La problématique Bertrand Cantat

Vu que l’on peut être soi-même dans les arts, je ne peux me fermer les yeux devant l’implacable destin tonitruant et torturé d’un seul homme qui incarne en ce moment le récipiendaire d’une foule rageuse. Cantat ne composera point pour la pièce tragique Cycles de femmes, une pièce du presque inestimable Wadji Mouawad, à ce que l’on m’a dit ou à ce que l’on aurait prévu. Une pièce de Wadji Mouawad qui serait sous n’importe quel point de vue, emblématique de la vie de Cantat, jusqu’à ce jour.

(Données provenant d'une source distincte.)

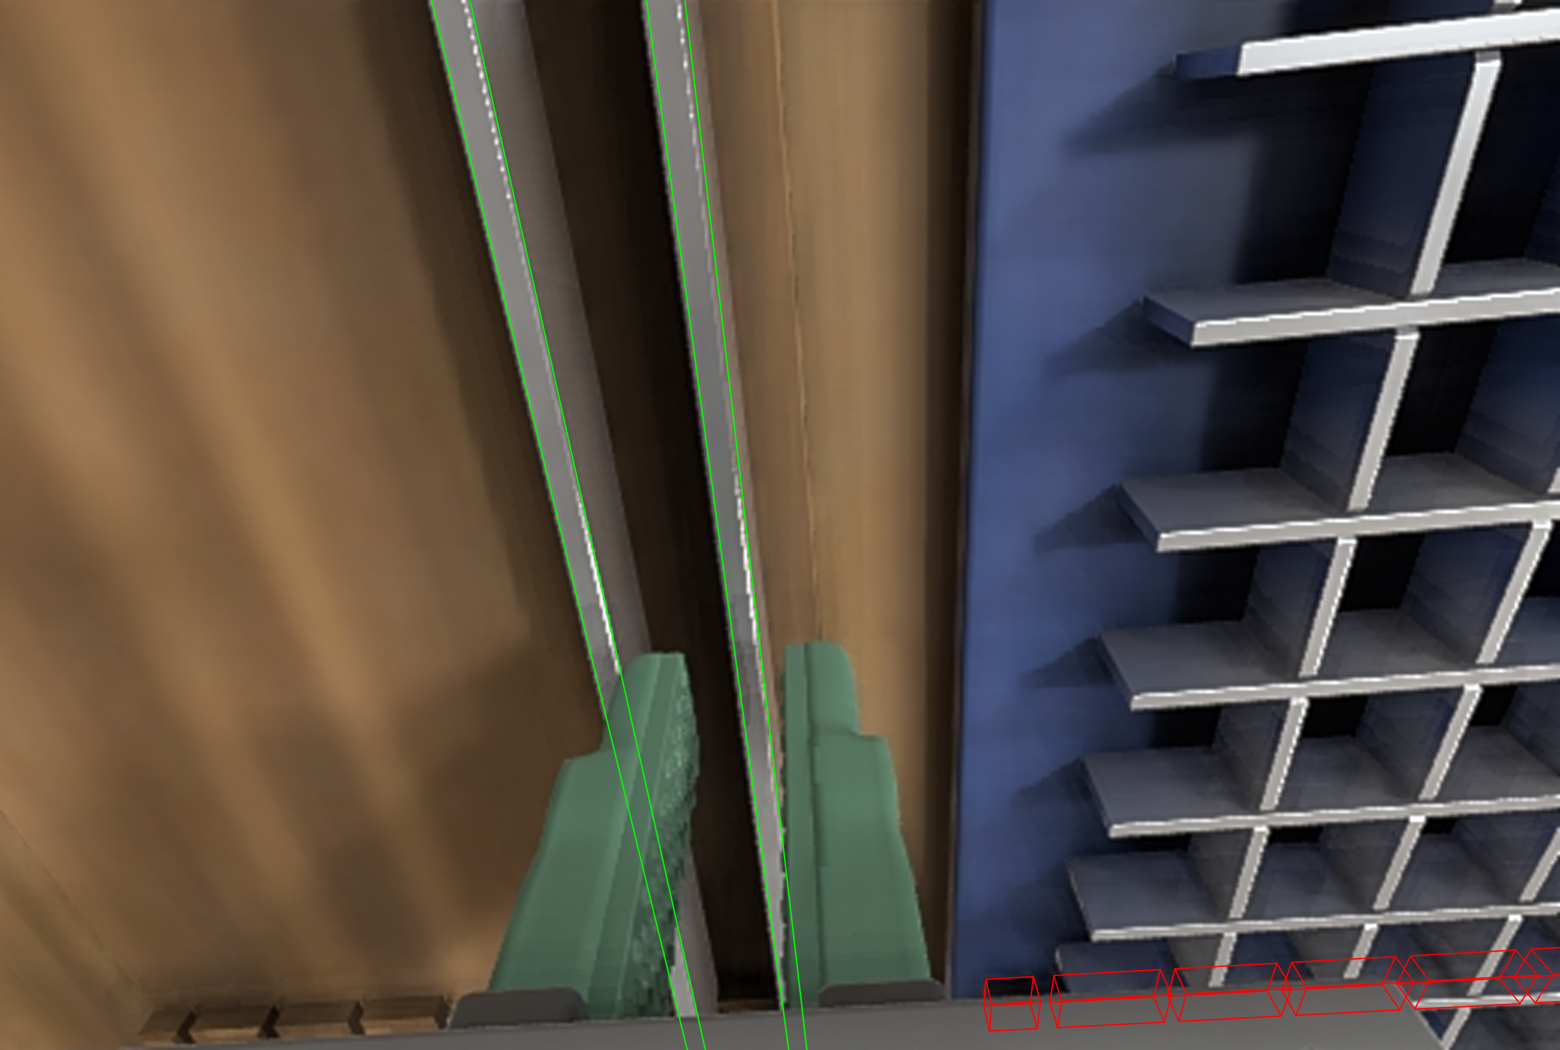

Une belle pièce de Mouawad, qui serait interprété au TNM, se voulant le miroir propre de la vie d’éclat et de chute de Cantat, à l'entremis de sa musique. Bertrand Cantat, à plus forte raison des foules mugissantes comme les bêtes et les rapaces d’un procès populaire, n’émulera pas sa propre vie en interprétant un rôle quelconque, de soutien ou éponymique. Cantat, après avoir purgé sa peine, n’a nécessairement plus de carrière. Ce que l’on recommande à un artiste, est de savoir plaire à tout le monde, comme on le veuille ou non, en faisant profession de foi. L’artiste en Occident, est condamné à être de « bonne foi », sinon sa carrière n’a plus aucune raison d’être. On ne peut être un artiste publique comme un chanteur, si on n’est d’aucune foi. On peut détester ses propres admirateurs, tandis qu’eux ne doivent jamais le savoir, cela est la réalité d’un chanteur et de n’importe quel artiste. Tout devient une profession de foi. Surtout, l’artiste ne doit jamais être un salaud, puisqu’il ou elle devient un salaud ou une salope pour tout le monde, et le tribunal populaire en suit. Tout est question de « bonne foi ».

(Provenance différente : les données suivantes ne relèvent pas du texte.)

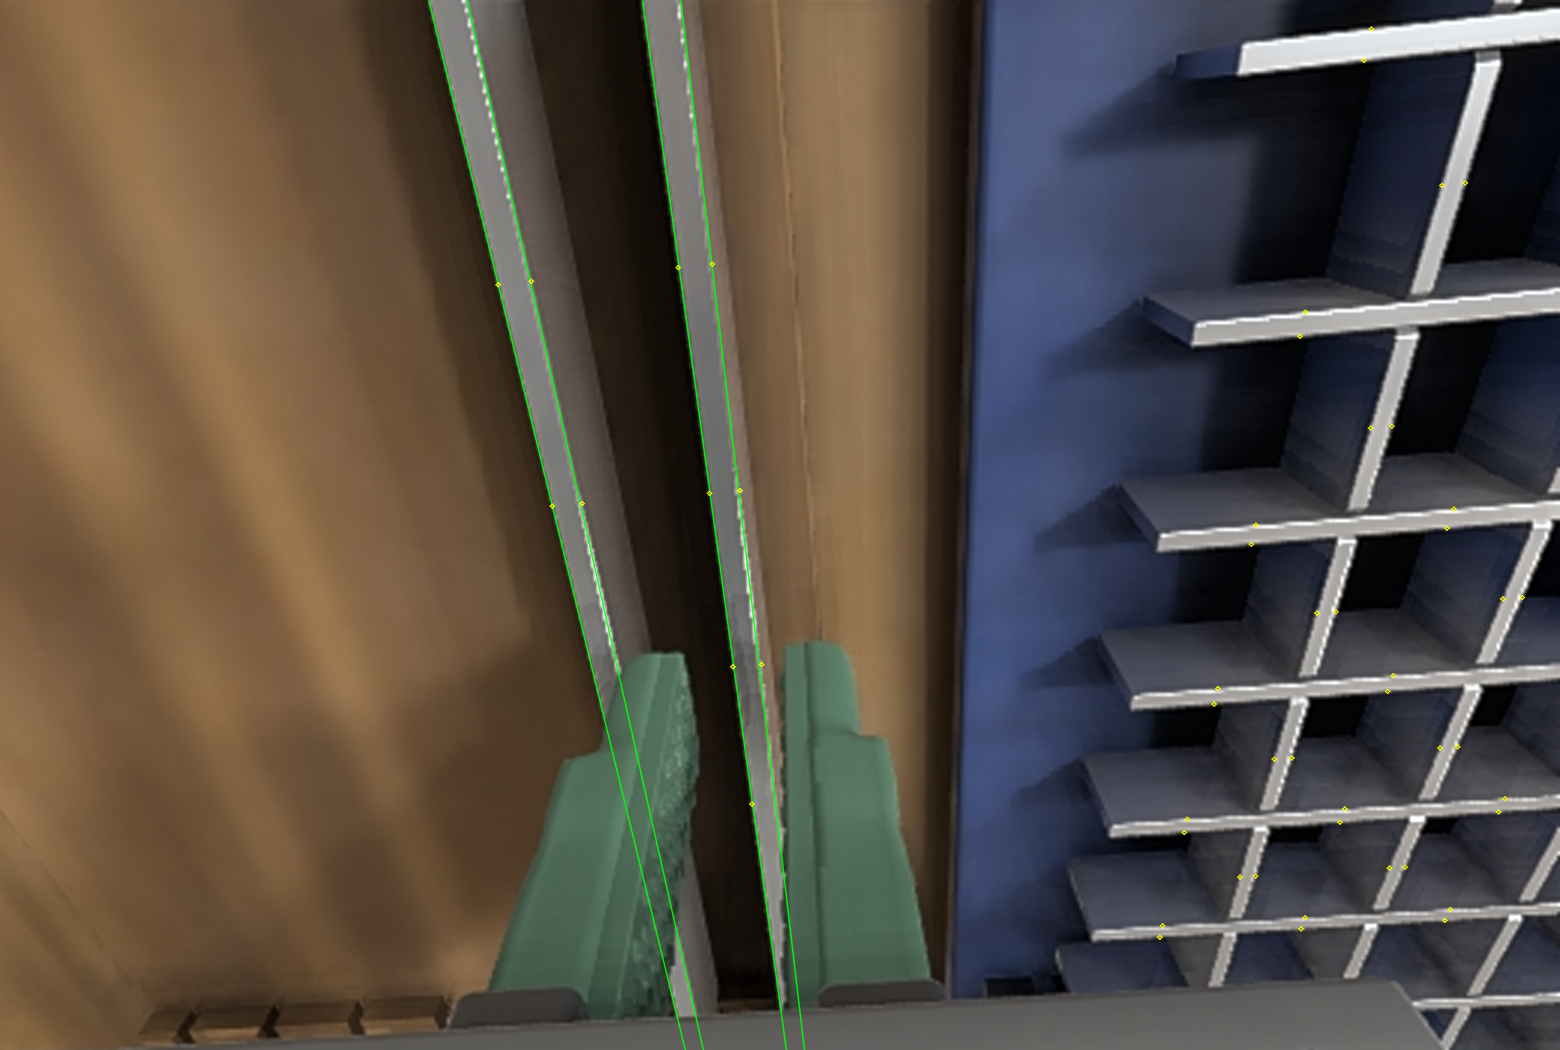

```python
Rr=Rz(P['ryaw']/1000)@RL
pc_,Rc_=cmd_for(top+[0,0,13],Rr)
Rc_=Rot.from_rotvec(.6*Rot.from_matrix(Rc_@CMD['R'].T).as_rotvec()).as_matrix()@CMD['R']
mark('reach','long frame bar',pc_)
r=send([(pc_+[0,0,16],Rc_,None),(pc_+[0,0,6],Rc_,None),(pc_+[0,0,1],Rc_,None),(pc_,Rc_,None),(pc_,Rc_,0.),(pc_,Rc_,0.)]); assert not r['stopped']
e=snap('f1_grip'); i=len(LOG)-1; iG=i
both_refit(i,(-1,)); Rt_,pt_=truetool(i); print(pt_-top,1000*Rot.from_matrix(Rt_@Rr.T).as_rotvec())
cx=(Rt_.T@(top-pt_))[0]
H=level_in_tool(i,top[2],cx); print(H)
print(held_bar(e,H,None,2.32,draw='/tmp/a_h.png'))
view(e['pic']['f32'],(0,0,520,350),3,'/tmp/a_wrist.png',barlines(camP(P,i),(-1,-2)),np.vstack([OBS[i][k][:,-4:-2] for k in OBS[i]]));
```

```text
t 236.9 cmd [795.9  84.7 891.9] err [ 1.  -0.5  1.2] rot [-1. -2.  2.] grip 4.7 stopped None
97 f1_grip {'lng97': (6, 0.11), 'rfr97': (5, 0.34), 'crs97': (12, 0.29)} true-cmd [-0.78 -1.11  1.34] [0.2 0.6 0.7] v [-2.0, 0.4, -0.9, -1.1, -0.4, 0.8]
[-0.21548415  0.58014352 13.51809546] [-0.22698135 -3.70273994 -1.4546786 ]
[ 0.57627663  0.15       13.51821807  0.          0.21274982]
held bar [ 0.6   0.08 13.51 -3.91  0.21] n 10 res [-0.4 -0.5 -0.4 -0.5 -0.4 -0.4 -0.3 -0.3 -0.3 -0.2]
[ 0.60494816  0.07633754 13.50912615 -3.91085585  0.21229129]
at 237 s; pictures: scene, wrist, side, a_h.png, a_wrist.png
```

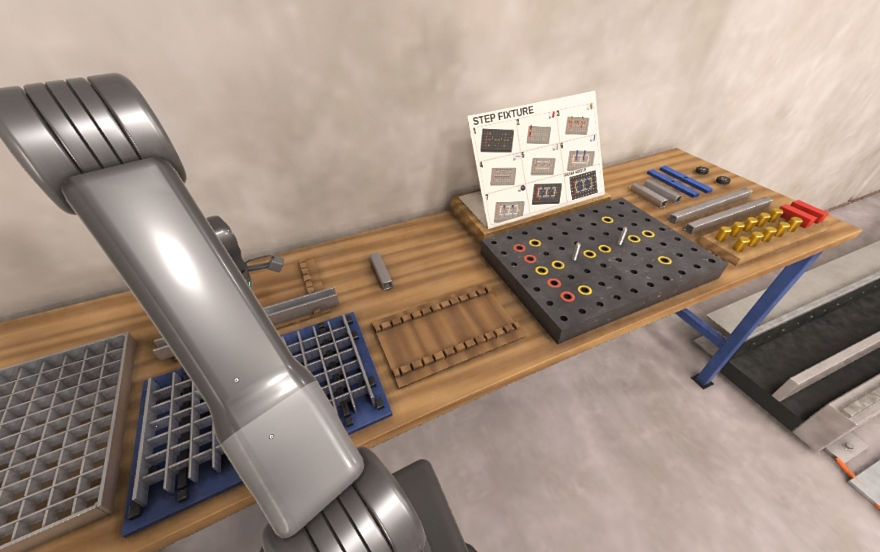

Il ne peut refaire comme autrefois sa carrière, en assumant que le passé n’existe plus. L’histoire de la personne existe encore, mais cette histoire se vit toujours dans la foudre du présent. Cantat est maintenant seul devant la haine. Il est probablement seul devant le courroux des multitudes. La masse en tant que tel, ne sera pas toujours de bonne foi envers lui, puisque les malotrus, les « chiens sales », n’existent pas toujours dans les prisons. Ils existent aussi à l’air libre, en toute liberté. Pour Cantat, il sera question de les reconnaître au plus vite, puisque la survie d’un ancien forçat se rapproche à la survie d’un soldat en arrière des lignes ennemies. À tout prix, ce même soldat doit se couvrir des balles assassines, tout comme l’ancien détenu doit se prémunir contre le plus bestial des préjudices tarés. Pour un ancien forçat, le monde lui en veut et lui cherche sa destruction par des moyens directs et indirects, tandis que les plaies sont encore vives. En ce qui concerne l’ex-condamné, ce n’est rien que le temps qui lui gagnera finalement la distance au monde. Ce n’est rien que le temps qui lui sera en quelque sorte, miséricordieux, puisque la foule mutile les condamnés par la seule force de son jugement.



Tout le TNM est en fort émoi, on ne sait trop comment réagir, puisque l’on ne reçoit rien d’autre que la crainte et le dégoût de tout le monde. Dans le dégoût, un peuple se rétractera d’un théâtre afin de rejoindre l’ultime obscurité de ses préjudices et de sa haine propres. Ce fut fougeux certes, or une certaine réinsertion sociale se fera autrement. Au moins, cela ne va pas se faire dans le métier public, dont le métier d’acteur ressemble largement plus à un gibier de consistance qui se livre dûment à la meute de chacals. C’est cela le métier d’acteur, même que l’on ne soit pas forcément pas un condamné, et ce n’est surtout pas un métier que je tiens à cœur.


Je suis écrivain, parce qu’il faut que je juge le monde, une société, un peuple, une nation, d’une manière ou d’une autre, en me retirant le plus possible du commun des mortels.